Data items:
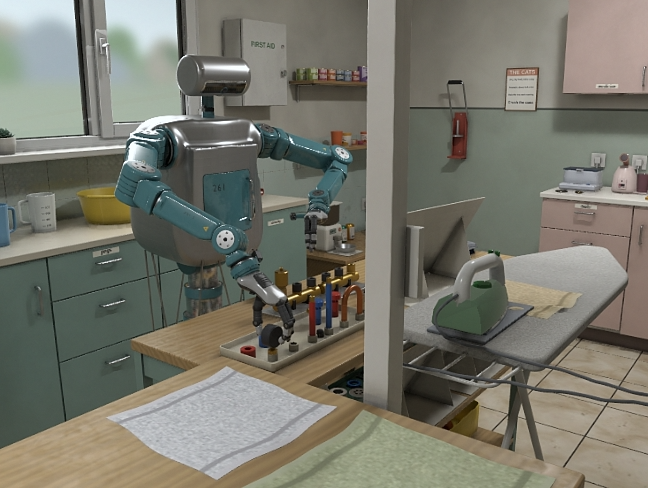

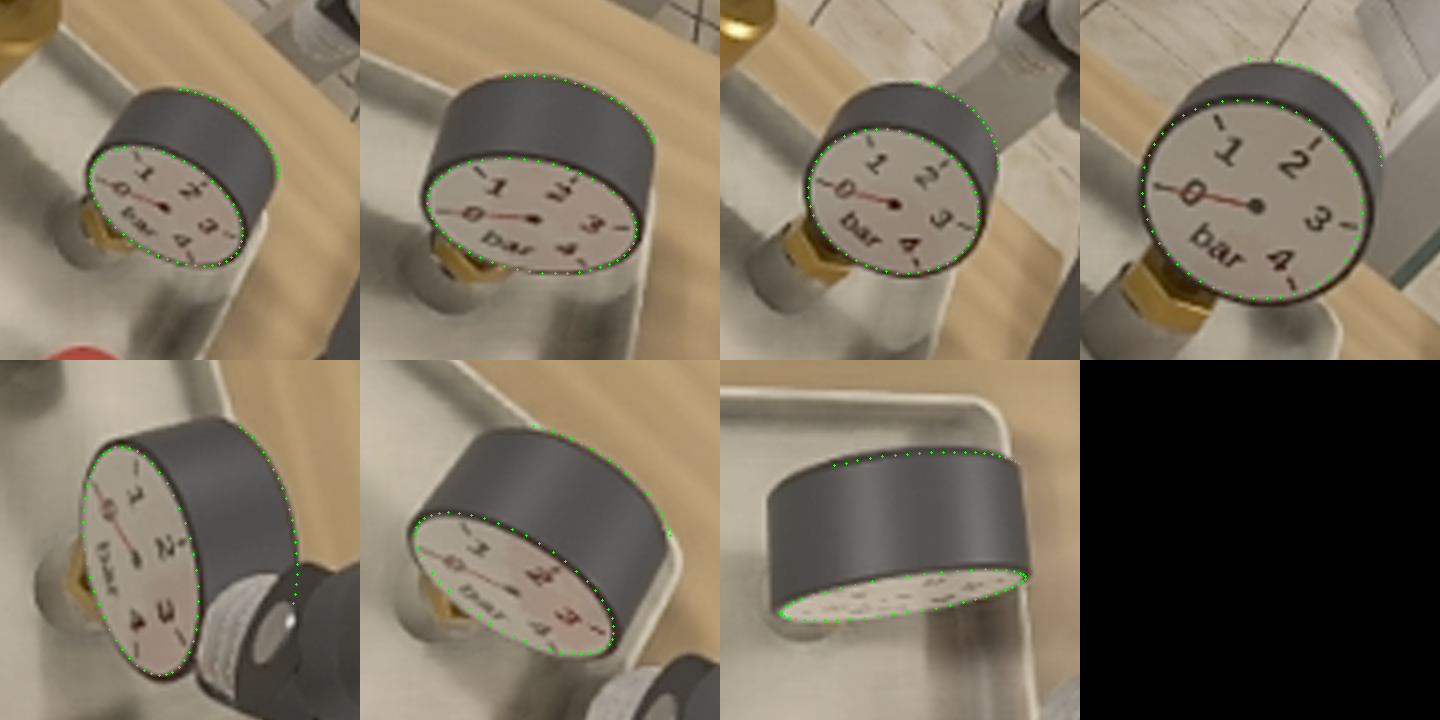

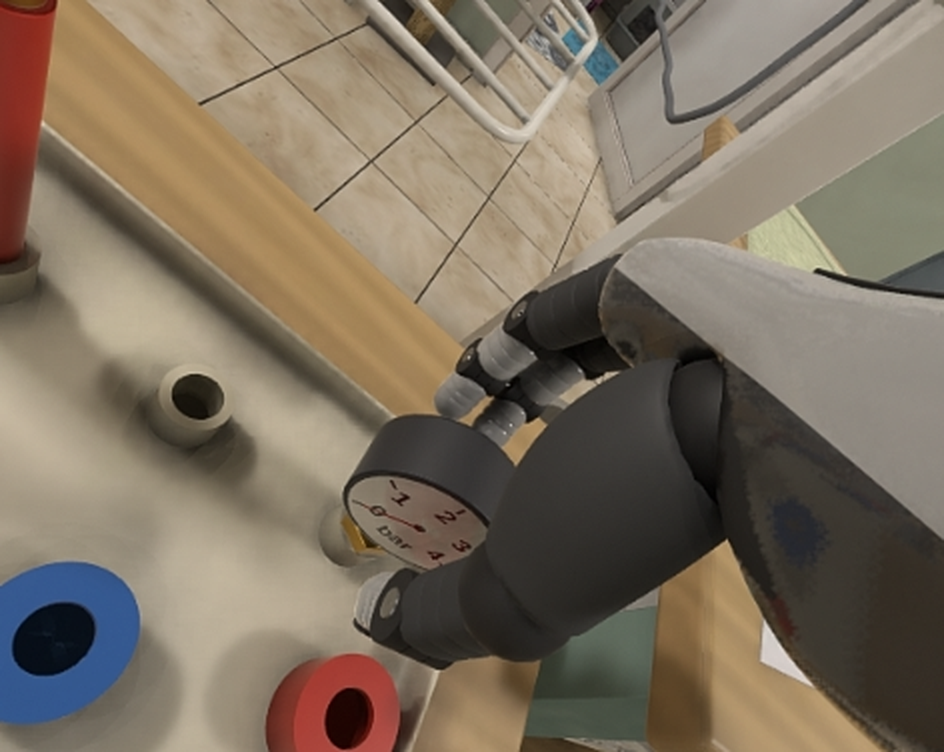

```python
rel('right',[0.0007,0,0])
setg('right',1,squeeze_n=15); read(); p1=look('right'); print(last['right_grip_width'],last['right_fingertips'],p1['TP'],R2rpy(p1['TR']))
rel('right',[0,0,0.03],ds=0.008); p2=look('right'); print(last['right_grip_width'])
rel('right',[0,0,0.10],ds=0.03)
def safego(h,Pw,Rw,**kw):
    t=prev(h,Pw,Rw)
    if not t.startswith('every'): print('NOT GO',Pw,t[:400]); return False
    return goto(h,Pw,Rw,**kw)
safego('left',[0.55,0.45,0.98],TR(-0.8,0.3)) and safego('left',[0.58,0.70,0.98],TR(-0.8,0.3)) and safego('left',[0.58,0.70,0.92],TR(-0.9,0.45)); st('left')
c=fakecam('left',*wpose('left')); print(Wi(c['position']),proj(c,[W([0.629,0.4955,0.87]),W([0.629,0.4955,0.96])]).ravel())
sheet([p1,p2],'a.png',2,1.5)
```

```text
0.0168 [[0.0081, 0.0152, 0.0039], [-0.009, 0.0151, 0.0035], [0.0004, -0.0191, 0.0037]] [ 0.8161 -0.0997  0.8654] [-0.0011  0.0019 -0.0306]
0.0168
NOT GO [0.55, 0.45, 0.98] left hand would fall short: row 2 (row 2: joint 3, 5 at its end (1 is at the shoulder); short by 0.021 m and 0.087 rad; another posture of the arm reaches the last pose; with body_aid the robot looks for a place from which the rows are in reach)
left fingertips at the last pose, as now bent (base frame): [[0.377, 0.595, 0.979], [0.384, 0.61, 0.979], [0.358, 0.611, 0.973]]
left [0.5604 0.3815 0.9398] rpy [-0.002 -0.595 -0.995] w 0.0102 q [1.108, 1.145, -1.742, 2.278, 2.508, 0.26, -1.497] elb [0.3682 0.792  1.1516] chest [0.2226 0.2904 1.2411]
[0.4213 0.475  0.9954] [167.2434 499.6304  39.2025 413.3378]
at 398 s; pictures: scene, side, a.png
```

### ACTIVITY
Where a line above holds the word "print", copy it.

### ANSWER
setg('right',1,squeeze_n=15); read(); p1=look('right'); print(last['right_grip_width'],last['right_fingertips'],p1['TP'],R2rpy(p1['TR']))
rel('right',[0,0,0.03],ds=0.008); p2=look('right'); print(last['right_grip_width'])
    if not t.startswith('every'): print('NOT GO',Pw,t[:400]); return False
c=fakecam('left',*wpose('left')); print(Wi(c['position']),proj(c,[W([0.629,0.4955,0.87]),W([0.629,0.4955,0.96])]).ravel())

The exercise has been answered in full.